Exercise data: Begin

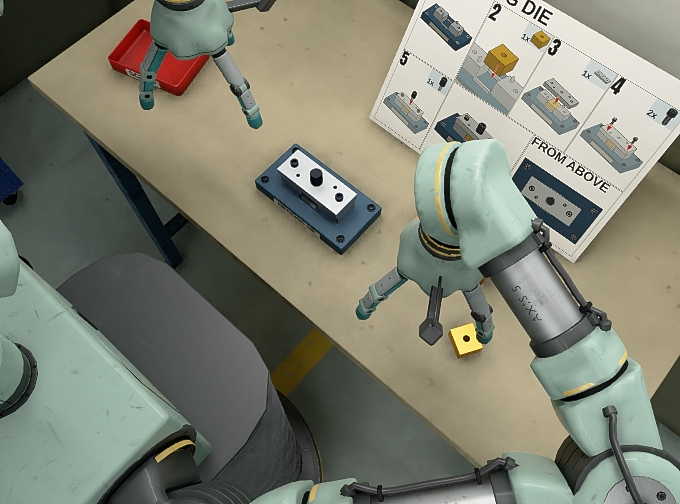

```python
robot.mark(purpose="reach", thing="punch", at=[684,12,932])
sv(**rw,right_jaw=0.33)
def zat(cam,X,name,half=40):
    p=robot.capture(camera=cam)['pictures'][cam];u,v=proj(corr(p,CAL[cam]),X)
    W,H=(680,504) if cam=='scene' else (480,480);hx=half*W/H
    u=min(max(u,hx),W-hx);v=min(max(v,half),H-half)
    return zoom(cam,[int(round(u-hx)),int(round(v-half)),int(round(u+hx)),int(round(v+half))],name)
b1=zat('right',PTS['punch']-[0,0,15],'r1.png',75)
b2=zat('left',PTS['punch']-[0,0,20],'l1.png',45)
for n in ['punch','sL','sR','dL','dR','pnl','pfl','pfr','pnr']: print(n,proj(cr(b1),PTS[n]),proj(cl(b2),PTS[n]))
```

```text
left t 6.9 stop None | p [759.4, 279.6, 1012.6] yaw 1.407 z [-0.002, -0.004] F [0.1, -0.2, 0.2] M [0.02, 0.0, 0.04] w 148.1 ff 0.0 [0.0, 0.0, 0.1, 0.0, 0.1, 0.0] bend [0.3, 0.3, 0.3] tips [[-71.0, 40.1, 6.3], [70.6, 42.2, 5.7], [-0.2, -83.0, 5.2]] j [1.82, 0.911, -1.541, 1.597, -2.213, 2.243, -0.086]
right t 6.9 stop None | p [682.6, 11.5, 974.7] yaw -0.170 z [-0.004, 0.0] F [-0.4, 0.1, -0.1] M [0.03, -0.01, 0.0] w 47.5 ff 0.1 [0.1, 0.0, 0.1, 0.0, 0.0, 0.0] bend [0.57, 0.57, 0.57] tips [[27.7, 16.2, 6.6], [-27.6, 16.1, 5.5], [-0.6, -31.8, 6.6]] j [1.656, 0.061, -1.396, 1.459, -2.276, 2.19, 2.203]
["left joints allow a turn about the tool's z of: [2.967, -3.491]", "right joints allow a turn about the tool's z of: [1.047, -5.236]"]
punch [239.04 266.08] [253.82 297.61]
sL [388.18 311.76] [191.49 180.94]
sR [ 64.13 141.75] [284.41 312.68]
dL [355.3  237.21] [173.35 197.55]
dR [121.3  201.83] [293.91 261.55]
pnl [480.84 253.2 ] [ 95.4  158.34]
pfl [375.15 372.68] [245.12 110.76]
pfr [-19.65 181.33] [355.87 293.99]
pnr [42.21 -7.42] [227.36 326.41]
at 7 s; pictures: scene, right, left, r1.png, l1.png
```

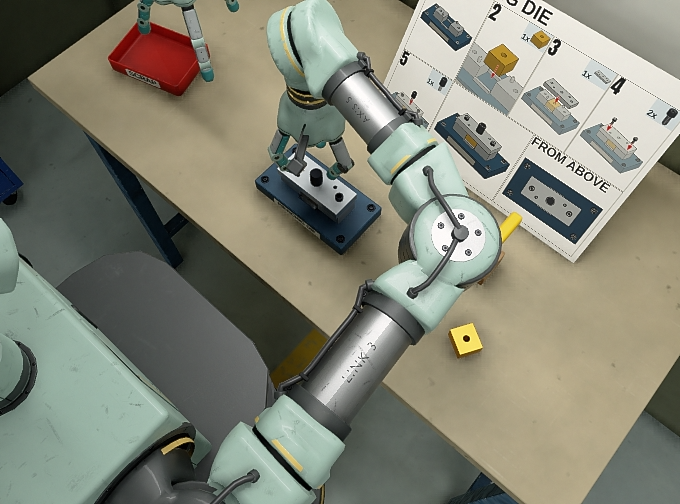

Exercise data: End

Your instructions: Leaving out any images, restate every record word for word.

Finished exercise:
```python
robot.mark(purpose="reach", thing="punch", at=[684,12,932])
sv(**rw,right_jaw=0.33)
def zat(cam,X,name,half=40):
    p=robot.capture(camera=cam)['pictures'][cam];u,v=proj(corr(p,CAL[cam]),X)
    W,H=(680,504) if cam=='scene' else (480,480);hx=half*W/H
    u=min(max(u,hx),W-hx);v=min(max(v,half),H-half)
    return zoom(cam,[int(round(u-hx)),int(round(v-half)),int(round(u+hx)),int(round(v+half))],name)
b1=zat('right',PTS['punch']-[0,0,15],'r1.png',75)
b2=zat('left',PTS['punch']-[0,0,20],'l1.png',45)
for n in ['punch','sL','sR','dL','dR','pnl','pfl','pfr','pnr']: print(n,proj(cr(b1),PTS[n]),proj(cl(b2),PTS[n]))
```

```text
left t 6.9 stop None | p [759.4, 279.6, 1012.6] yaw 1.407 z [-0.002, -0.004] F [0.1, -0.2, 0.2] M [0.02, 0.0, 0.04] w 148.1 ff 0.0 [0.0, 0.0, 0.1, 0.0, 0.1, 0.0] bend [0.3, 0.3, 0.3] tips [[-71.0, 40.1, 6.3], [70.6, 42.2, 5.7], [-0.2, -83.0, 5.2]] j [1.82, 0.911, -1.541, 1.597, -2.213, 2.243, -0.086]
right t 6.9 stop None | p [682.6, 11.5, 974.7] yaw -0.170 z [-0.004, 0.0] F [-0.4, 0.1, -0.1] M [0.03, -0.01, 0.0] w 47.5 ff 0.1 [0.1, 0.0, 0.1, 0.0, 0.0, 0.0] bend [0.57, 0.57, 0.57] tips [[27.7, 16.2, 6.6], [-27.6, 16.1, 5.5], [-0.6, -31.8, 6.6]] j [1.656, 0.061, -1.396, 1.459, -2.276, 2.19, 2.203]
["left joints allow a turn about the tool's z of: [2.967, -3.491]", "right joints allow a turn about the tool's z of: [1.047, -5.236]"]
punch [239.04 266.08] [253.82 297.61]
sL [388.18 311.76] [191.49 180.94]
sR [ 64.13 141.75] [284.41 312.68]
dL [355.3  237.21] [173.35 197.55]
dR [121.3  201.83] [293.91 261.55]
pnl [480.84 253.2 ] [ 95.4  158.34]
pfl [375.15 372.68] [245.12 110.76]
pfr [-19.65 181.33] [355.87 293.99]
pnr [42.21 -7.42] [227.36 326.41]
at 7 s; pictures: scene, right, left, r1.png, l1.png
```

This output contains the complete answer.